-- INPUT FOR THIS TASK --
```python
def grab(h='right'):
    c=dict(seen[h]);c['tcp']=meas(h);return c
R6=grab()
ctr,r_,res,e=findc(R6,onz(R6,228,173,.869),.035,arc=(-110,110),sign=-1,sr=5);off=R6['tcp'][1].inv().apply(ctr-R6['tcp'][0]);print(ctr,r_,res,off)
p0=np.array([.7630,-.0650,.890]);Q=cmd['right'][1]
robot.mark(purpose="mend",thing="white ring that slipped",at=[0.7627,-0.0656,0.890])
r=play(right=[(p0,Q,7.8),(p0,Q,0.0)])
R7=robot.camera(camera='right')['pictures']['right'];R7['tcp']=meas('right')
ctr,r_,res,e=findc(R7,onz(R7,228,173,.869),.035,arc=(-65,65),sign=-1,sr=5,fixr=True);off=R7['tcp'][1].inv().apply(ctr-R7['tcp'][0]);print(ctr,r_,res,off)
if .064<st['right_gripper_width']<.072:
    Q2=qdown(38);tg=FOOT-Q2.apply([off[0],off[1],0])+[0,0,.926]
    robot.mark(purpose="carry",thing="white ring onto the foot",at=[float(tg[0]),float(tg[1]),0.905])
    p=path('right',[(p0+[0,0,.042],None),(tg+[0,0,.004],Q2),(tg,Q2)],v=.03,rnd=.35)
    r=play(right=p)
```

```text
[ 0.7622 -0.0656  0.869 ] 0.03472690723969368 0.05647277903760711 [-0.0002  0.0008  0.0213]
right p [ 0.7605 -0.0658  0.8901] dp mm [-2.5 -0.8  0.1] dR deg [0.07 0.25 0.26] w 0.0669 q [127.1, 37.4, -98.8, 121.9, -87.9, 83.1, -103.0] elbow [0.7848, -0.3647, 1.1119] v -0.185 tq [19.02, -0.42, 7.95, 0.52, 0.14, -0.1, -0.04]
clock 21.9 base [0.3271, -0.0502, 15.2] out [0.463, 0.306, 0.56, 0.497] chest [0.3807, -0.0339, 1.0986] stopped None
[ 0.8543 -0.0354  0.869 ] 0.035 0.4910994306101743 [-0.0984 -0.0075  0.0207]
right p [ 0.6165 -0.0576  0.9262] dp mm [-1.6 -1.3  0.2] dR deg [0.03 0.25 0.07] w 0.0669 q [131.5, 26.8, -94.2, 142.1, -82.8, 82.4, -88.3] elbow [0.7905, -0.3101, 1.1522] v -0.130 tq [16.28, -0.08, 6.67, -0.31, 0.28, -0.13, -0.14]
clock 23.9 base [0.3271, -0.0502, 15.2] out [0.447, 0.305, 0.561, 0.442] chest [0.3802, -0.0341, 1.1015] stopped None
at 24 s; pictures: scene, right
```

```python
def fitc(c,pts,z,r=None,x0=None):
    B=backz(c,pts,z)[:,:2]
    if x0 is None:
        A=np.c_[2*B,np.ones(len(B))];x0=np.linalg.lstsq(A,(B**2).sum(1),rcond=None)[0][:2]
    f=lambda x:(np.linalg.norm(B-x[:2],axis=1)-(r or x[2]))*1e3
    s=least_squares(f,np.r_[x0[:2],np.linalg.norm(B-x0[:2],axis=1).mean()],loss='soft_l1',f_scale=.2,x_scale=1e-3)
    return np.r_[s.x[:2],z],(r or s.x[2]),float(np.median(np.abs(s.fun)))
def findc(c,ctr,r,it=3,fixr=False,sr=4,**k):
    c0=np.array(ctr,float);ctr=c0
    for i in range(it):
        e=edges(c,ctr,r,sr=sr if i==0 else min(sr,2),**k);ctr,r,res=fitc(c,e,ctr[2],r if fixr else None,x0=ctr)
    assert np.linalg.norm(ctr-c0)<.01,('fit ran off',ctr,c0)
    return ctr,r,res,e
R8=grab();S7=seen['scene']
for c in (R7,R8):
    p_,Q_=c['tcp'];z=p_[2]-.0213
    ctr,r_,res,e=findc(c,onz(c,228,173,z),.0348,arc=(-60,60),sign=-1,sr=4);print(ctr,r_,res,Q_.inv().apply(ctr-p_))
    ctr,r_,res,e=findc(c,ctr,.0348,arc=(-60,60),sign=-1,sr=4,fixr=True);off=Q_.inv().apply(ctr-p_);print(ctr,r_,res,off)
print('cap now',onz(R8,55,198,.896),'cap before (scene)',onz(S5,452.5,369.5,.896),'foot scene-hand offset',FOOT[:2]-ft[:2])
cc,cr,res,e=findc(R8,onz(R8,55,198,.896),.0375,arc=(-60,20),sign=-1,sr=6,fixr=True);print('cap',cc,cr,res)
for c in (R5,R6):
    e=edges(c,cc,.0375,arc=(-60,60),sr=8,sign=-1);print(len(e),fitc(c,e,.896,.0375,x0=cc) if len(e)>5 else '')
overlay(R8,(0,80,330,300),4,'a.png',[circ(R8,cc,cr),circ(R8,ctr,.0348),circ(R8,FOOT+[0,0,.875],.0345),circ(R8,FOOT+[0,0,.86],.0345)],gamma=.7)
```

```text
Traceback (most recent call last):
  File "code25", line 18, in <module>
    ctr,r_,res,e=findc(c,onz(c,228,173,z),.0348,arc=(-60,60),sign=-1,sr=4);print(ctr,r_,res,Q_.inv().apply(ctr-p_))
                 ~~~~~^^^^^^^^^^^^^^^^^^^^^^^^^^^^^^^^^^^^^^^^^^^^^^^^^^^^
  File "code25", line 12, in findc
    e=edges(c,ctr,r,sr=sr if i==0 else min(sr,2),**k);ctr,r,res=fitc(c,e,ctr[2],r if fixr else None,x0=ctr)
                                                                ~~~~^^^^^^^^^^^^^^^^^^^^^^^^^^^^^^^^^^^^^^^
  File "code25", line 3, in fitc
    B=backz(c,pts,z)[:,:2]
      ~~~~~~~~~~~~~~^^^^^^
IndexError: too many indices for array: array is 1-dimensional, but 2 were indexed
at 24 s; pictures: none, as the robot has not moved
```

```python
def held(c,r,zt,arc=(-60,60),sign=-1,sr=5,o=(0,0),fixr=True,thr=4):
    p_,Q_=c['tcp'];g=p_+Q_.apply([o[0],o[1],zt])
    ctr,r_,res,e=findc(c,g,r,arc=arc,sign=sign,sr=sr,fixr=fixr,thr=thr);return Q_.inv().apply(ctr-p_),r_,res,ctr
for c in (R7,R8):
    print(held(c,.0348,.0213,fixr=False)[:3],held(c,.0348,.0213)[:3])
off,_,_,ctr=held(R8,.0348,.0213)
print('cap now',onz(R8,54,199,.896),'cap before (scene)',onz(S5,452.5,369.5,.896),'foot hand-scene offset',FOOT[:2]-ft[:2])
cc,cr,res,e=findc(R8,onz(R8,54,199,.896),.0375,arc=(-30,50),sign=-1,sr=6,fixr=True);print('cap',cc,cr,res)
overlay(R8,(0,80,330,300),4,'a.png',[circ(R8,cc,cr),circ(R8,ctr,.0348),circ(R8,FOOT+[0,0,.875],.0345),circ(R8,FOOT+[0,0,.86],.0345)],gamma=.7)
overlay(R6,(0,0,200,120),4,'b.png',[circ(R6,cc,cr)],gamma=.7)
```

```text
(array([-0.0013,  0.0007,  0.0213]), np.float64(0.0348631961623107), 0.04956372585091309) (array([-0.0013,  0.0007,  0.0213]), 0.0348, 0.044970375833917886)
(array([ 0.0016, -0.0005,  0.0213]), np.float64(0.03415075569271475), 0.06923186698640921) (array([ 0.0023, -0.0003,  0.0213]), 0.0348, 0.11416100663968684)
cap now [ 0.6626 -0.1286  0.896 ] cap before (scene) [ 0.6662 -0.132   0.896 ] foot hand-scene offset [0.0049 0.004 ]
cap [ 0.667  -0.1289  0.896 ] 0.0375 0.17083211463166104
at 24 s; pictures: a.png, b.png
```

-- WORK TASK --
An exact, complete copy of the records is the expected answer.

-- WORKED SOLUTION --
```python
def grab(h='right'):
    c=dict(seen[h]);c['tcp']=meas(h);return c
R6=grab()
ctr,r_,res,e=findc(R6,onz(R6,228,173,.869),.035,arc=(-110,110),sign=-1,sr=5);off=R6['tcp'][1].inv().apply(ctr-R6['tcp'][0]);print(ctr,r_,res,off)
p0=np.array([.7630,-.0650,.890]);Q=cmd['right'][1]
robot.mark(purpose="mend",thing="white ring that slipped",at=[0.7627,-0.0656,0.890])
r=play(right=[(p0,Q,7.8),(p0,Q,0.0)])
R7=robot.camera(camera='right')['pictures']['right'];R7['tcp']=meas('right')
ctr,r_,res,e=findc(R7,onz(R7,228,173,.869),.035,arc=(-65,65),sign=-1,sr=5,fixr=True);off=R7['tcp'][1].inv().apply(ctr-R7['tcp'][0]);print(ctr,r_,res,off)
if .064<st['right_gripper_width']<.072:
    Q2=qdown(38);tg=FOOT-Q2.apply([off[0],off[1],0])+[0,0,.926]
    robot.mark(purpose="carry",thing="white ring onto the foot",at=[float(tg[0]),float(tg[1]),0.905])
    p=path('right',[(p0+[0,0,.042],None),(tg+[0,0,.004],Q2),(tg,Q2)],v=.03,rnd=.35)
    r=play(right=p)
```

```text
[ 0.7622 -0.0656  0.869 ] 0.03472690723969368 0.05647277903760711 [-0.0002  0.0008  0.0213]
right p [ 0.7605 -0.0658  0.8901] dp mm [-2.5 -0.8  0.1] dR deg [0.07 0.25 0.26] w 0.0669 q [127.1, 37.4, -98.8, 121.9, -87.9, 83.1, -103.0] elbow [0.7848, -0.3647, 1.1119] v -0.185 tq [19.02, -0.42, 7.95, 0.52, 0.14, -0.1, -0.04]
clock 21.9 base [0.3271, -0.0502, 15.2] out [0.463, 0.306, 0.56, 0.497] chest [0.3807, -0.0339, 1.0986] stopped None
[ 0.8543 -0.0354  0.869 ] 0.035 0.4910994306101743 [-0.0984 -0.0075  0.0207]
right p [ 0.6165 -0.0576  0.9262] dp mm [-1.6 -1.3  0.2] dR deg [0.03 0.25 0.07] w 0.0669 q [131.5, 26.8, -94.2, 142.1, -82.8, 82.4, -88.3] elbow [0.7905, -0.3101, 1.1522] v -0.130 tq [16.28, -0.08, 6.67, -0.31, 0.28, -0.13, -0.14]
clock 23.9 base [0.3271, -0.0502, 15.2] out [0.447, 0.305, 0.561, 0.442] chest [0.3802, -0.0341, 1.1015] stopped None
at 24 s; pictures: scene, right
```

```python
def fitc(c,pts,z,r=None,x0=None):
    B=backz(c,pts,z)[:,:2]
    if x0 is None:
        A=np.c_[2*B,np.ones(len(B))];x0=np.linalg.lstsq(A,(B**2).sum(1),rcond=None)[0][:2]
    f=lambda x:(np.linalg.norm(B-x[:2],axis=1)-(r or x[2]))*1e3
    s=least_squares(f,np.r_[x0[:2],np.linalg.norm(B-x0[:2],axis=1).mean()],loss='soft_l1',f_scale=.2,x_scale=1e-3)
    return np.r_[s.x[:2],z],(r or s.x[2]),float(np.median(np.abs(s.fun)))
def findc(c,ctr,r,it=3,fixr=False,sr=4,**k):
    c0=np.array(ctr,float);ctr=c0
    for i in range(it):
        e=edges(c,ctr,r,sr=sr if i==0 else min(sr,2),**k);ctr,r,res=fitc(c,e,ctr[2],r if fixr else None,x0=ctr)
    assert np.linalg.norm(ctr-c0)<.01,('fit ran off',ctr,c0)
    return ctr,r,res,e
R8=grab();S7=seen['scene']
for c in (R7,R8):
    p_,Q_=c['tcp'];z=p_[2]-.0213
    ctr,r_,res,e=findc(c,onz(c,228,173,z),.0348,arc=(-60,60),sign=-1,sr=4);print(ctr,r_,res,Q_.inv().apply(ctr-p_))
    ctr,r_,res,e=findc(c,ctr,.0348,arc=(-60,60),sign=-1,sr=4,fixr=True);off=Q_.inv().apply(ctr-p_);print(ctr,r_,res,off)
print('cap now',onz(R8,55,198,.896),'cap before (scene)',onz(S5,452.5,369.5,.896),'foot scene-hand offset',FOOT[:2]-ft[:2])
cc,cr,res,e=findc(R8,onz(R8,55,198,.896),.0375,arc=(-60,20),sign=-1,sr=6,fixr=True);print('cap',cc,cr,res)
for c in (R5,R6):
    e=edges(c,cc,.0375,arc=(-60,60),sr=8,sign=-1);print(len(e),fitc(c,e,.896,.0375,x0=cc) if len(e)>5 else '')
overlay(R8,(0,80,330,300),4,'a.png',[circ(R8,cc,cr),circ(R8,ctr,.0348),circ(R8,FOOT+[0,0,.875],.0345),circ(R8,FOOT+[0,0,.86],.0345)],gamma=.7)
```

```text
Traceback (most recent call last):
  File "code25", line 18, in <module>
    ctr,r_,res,e=findc(c,onz(c,228,173,z),.0348,arc=(-60,60),sign=-1,sr=4);print(ctr,r_,res,Q_.inv().apply(ctr-p_))
                 ~~~~~^^^^^^^^^^^^^^^^^^^^^^^^^^^^^^^^^^^^^^^^^^^^^^^^^^^^
  File "code25", line 12, in findc
    e=edges(c,ctr,r,sr=sr if i==0 else min(sr,2),**k);ctr,r,res=fitc(c,e,ctr[2],r if fixr else None,x0=ctr)
                                                                ~~~~^^^^^^^^^^^^^^^^^^^^^^^^^^^^^^^^^^^^^^^
  File "code25", line 3, in fitc
    B=backz(c,pts,z)[:,:2]
      ~~~~~~~~~~~~~~^^^^^^
IndexError: too many indices for array: array is 1-dimensional, but 2 were indexed
at 24 s; pictures: none, as the robot has not moved
```

```python
def held(c,r,zt,arc=(-60,60),sign=-1,sr=5,o=(0,0),fixr=True,thr=4):
    p_,Q_=c['tcp'];g=p_+Q_.apply([o[0],o[1],zt])
    ctr,r_,res,e=findc(c,g,r,arc=arc,sign=sign,sr=sr,fixr=fixr,thr=thr);return Q_.inv().apply(ctr-p_),r_,res,ctr
for c in (R7,R8):
    print(held(c,.0348,.0213,fixr=False)[:3],held(c,.0348,.0213)[:3])
off,_,_,ctr=held(R8,.0348,.0213)
print('cap now',onz(R8,54,199,.896),'cap before (scene)',onz(S5,452.5,369.5,.896),'foot hand-scene offset',FOOT[:2]-ft[:2])
cc,cr,res,e=findc(R8,onz(R8,54,199,.896),.0375,arc=(-30,50),sign=-1,sr=6,fixr=True);print('cap',cc,cr,res)
overlay(R8,(0,80,330,300),4,'a.png',[circ(R8,cc,cr),circ(R8,ctr,.0348),circ(R8,FOOT+[0,0,.875],.0345),circ(R8,FOOT+[0,0,.86],.0345)],gamma=.7)
overlay(R6,(0,0,200,120),4,'b.png',[circ(R6,cc,cr)],gamma=.7)
```

```text
(array([-0.0013,  0.0007,  0.0213]), np.float64(0.0348631961623107), 0.04956372585091309) (array([-0.0013,  0.0007,  0.0213]), 0.0348, 0.044970375833917886)
(array([ 0.0016, -0.0005,  0.0213]), np.float64(0.03415075569271475), 0.06923186698640921) (array([ 0.0023, -0.0003,  0.0213]), 0.0348, 0.11416100663968684)
cap now [ 0.6626 -0.1286  0.896 ] cap before (scene) [ 0.6662 -0.132   0.896 ] foot hand-scene offset [0.0049 0.004 ]
cap [ 0.667  -0.1289  0.896 ] 0.0375 0.17083211463166104
at 24 s; pictures: a.png, b.png
```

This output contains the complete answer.